Z-wave: one security concern

Hello I have one concern regarding z-wave security with Homey.

I have been playing with associations - just wanted to explore scenarios when Homey is down etc…
Scenario was one switch (Fibaro doubble switch) and one z-wave bulb.

All z-wave devices connected to my Homey are included in secure mode

Secure (S0) or Secure (x)

however associations were not working. In this forum I found that it’s probably by design that secure associations are not working.
So I disabled secure associations on switch
image

and everything started to work…

Now my concern - there was no action on bulb side (and this applies to all my devices - I have checked) and it accepted unsecure onoff message from switch. Does it mean, that if somebody traces my message and resend it later time - he can theoretically have full control over every device even though they are “securely” connected to network?

You are way over thinking it.
There is a reason why association can only be set by the controller, and signals need to come from within the mesh.

So called hackers/thiefs can listen in, but send to let other devices respond is a little (much) harder.
And it will be a lot easier to break in, then try to be funny and turn off a light or socket.
Or break into your WiFi, as that has the same type of protection, but lot more options to annoy/harm you.

Thanks for reply @Caseda.

Just for clarification - I opened this topic just for discussion and maybe it will help somebody… So if somebody is annoyed, please skip this topic.

To react to your message - What’s the reason having all communication in mesh secure? If there is easier to break in to house then braking into mesh network, then why one established z-wave plus V2 with communication encryption?

As I understand associations - if device receive associated message from any device, it’s not checking it’s origin. Controller is not included into this communication (so there is no validity check if it is from device included in network).

And there was no pairing between devices - so any device in network is accepting non-encrypted message from any device…

it still looks to me like “weakest link in chain”
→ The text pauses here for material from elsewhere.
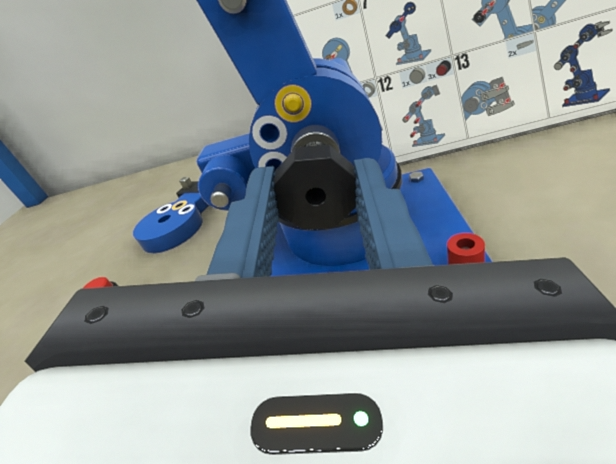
Security (S0) is so it is harder to listen in on traffic, still not impossible as that security key has been broken for years now (easy to crack), and if you are able to listen in, you are also able to send.
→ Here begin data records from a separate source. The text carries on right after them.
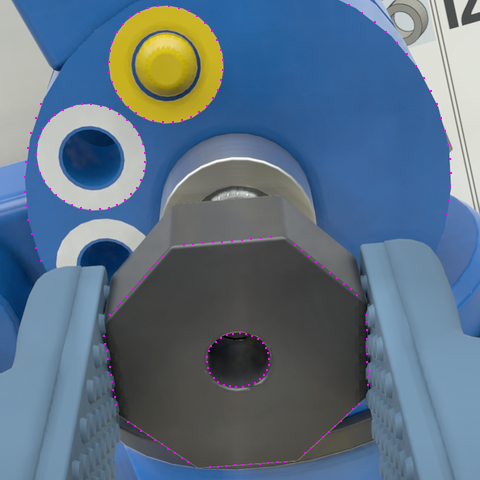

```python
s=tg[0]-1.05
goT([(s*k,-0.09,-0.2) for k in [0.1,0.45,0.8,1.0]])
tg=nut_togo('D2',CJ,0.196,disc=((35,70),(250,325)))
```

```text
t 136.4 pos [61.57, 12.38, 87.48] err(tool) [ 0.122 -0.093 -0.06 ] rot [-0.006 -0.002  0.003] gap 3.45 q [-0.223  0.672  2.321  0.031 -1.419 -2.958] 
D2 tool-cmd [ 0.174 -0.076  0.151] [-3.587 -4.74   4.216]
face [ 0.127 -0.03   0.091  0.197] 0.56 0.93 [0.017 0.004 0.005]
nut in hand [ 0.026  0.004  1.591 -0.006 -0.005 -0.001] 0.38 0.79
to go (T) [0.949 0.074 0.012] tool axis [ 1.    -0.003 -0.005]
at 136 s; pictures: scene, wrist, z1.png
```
S2 security makes it a lot harder as that encryption is a lot stronger, and also there during pairing unlike S0, but Homey doesn’t support S2 yet.
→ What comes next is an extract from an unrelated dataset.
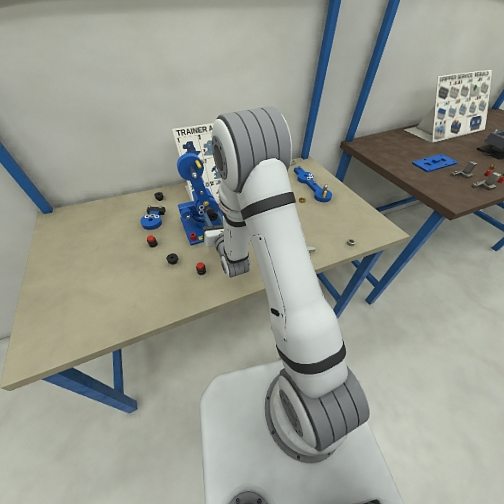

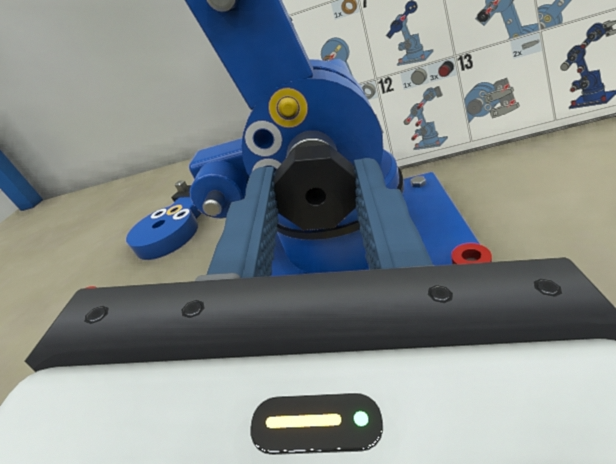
And you know all that is send?
The z-wave log doesn’t show all data that is transmitted (by far), so that way you won’t know.
There is no such thing as broadcast in z-wave, so a node that sends to another node needs to know that other node’s ID, without that ID no device will listen.

But devices of course do check if they are in the same network, could you imagine if your neighbours also have zwave device’s, they could just turn off a device of yours cause they have a device(s) also on the same ID? (with maximum of only 231 ID’s it isn’t that hard to happen accidentally).

I know this is an old post, but there’s a misconception in the question of this post: Secure (x) is not secure, but unsecure.